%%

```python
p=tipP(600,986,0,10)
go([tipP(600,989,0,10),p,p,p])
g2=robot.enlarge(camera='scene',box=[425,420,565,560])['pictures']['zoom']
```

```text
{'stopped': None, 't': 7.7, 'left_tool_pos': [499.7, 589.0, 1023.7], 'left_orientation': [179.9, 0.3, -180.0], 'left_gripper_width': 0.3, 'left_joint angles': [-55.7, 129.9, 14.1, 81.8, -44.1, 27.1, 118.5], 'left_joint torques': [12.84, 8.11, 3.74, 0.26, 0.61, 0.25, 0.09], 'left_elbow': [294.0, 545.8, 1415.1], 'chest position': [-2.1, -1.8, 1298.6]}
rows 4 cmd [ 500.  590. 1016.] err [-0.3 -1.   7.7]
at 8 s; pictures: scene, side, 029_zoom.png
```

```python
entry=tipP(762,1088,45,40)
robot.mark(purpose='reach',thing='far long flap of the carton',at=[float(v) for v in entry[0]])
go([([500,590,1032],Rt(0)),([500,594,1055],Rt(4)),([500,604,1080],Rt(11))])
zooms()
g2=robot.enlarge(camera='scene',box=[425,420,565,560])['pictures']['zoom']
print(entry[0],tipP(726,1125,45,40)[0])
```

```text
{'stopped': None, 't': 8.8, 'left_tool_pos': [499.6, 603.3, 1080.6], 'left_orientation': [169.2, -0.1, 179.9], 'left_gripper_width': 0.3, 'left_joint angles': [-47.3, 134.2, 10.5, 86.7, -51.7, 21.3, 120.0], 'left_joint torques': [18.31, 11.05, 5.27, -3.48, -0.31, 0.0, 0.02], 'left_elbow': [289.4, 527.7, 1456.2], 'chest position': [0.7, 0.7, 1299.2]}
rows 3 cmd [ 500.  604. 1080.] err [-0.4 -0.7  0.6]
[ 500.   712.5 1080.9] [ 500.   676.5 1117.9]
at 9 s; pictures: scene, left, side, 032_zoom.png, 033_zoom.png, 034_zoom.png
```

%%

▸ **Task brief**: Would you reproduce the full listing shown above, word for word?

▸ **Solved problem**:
```python
p=tipP(600,986,0,10)
go([tipP(600,989,0,10),p,p,p])
g2=robot.enlarge(camera='scene',box=[425,420,565,560])['pictures']['zoom']
```

```text
{'stopped': None, 't': 7.7, 'left_tool_pos': [499.7, 589.0, 1023.7], 'left_orientation': [179.9, 0.3, -180.0], 'left_gripper_width': 0.3, 'left_joint angles': [-55.7, 129.9, 14.1, 81.8, -44.1, 27.1, 118.5], 'left_joint torques': [12.84, 8.11, 3.74, 0.26, 0.61, 0.25, 0.09], 'left_elbow': [294.0, 545.8, 1415.1], 'chest position': [-2.1, -1.8, 1298.6]}
rows 4 cmd [ 500.  590. 1016.] err [-0.3 -1.   7.7]
at 8 s; pictures: scene, side, 029_zoom.png
```

```python
entry=tipP(762,1088,45,40)
robot.mark(purpose='reach',thing='far long flap of the carton',at=[float(v) for v in entry[0]])
go([([500,590,1032],Rt(0)),([500,594,1055],Rt(4)),([500,604,1080],Rt(11))])
zooms()
g2=robot.enlarge(camera='scene',box=[425,420,565,560])['pictures']['zoom']
print(entry[0],tipP(726,1125,45,40)[0])
```

```text
{'stopped': None, 't': 8.8, 'left_tool_pos': [499.6, 603.3, 1080.6], 'left_orientation': [169.2, -0.1, 179.9], 'left_gripper_width': 0.3, 'left_joint angles': [-47.3, 134.2, 10.5, 86.7, -51.7, 21.3, 120.0], 'left_joint torques': [18.31, 11.05, 5.27, -3.48, -0.31, 0.0, 0.02], 'left_elbow': [289.4, 527.7, 1456.2], 'chest position': [0.7, 0.7, 1299.2]}
rows 3 cmd [ 500.  604. 1080.] err [-0.4 -0.7  0.6]
[ 500.   712.5 1080.9] [ 500.   676.5 1117.9]
at 9 s; pictures: scene, left, side, 032_zoom.png, 033_zoom.png, 034_zoom.png
```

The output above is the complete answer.